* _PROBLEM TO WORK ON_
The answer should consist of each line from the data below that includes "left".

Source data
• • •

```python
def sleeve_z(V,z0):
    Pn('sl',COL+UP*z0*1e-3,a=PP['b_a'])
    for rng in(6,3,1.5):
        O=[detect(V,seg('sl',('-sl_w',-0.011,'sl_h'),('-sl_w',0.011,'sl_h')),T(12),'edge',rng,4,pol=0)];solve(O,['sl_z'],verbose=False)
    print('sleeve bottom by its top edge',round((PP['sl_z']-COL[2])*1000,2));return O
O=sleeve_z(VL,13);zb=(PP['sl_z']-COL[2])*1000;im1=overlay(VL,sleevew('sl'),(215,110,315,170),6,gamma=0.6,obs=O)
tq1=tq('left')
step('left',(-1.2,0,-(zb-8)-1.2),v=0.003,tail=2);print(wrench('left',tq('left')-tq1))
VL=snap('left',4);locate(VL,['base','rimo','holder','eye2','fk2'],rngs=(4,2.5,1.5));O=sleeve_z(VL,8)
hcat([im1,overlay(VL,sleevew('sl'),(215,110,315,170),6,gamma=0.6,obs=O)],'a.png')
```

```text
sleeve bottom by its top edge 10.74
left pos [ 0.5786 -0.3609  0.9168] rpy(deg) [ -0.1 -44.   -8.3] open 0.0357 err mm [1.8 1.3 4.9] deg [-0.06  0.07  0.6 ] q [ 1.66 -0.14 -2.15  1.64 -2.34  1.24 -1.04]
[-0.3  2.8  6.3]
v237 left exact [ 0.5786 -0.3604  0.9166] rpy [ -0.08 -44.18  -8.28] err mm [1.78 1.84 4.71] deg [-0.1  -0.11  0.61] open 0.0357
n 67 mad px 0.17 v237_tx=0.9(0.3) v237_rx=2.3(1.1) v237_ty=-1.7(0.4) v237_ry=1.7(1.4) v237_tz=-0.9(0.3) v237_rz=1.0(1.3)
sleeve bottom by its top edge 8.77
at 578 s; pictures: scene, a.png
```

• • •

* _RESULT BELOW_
tq1=tq('left')
step('left',(-1.2,0,-(zb-8)-1.2),v=0.003,tail=2);print(wrench('left',tq('left')-tq1))
VL=snap('left',4);locate(VL,['base','rimo','holder','eye2','fk2'],rngs=(4,2.5,1.5));O=sleeve_z(VL,8)
left pos [ 0.5786 -0.3609  0.9168] rpy(deg) [ -0.1 -44.   -8.3] open 0.0357 err mm [1.8 1.3 4.9] deg [-0.06  0.07  0.6 ] q [ 1.66 -0.14 -2.15  1.64 -2.34  1.24 -1.04]
v237 left exact [ 0.5786 -0.3604  0.9166] rpy [ -0.08 -44.18  -8.28] err mm [1.78 1.84 4.71] deg [-0.1  -0.11  0.61] open 0.0357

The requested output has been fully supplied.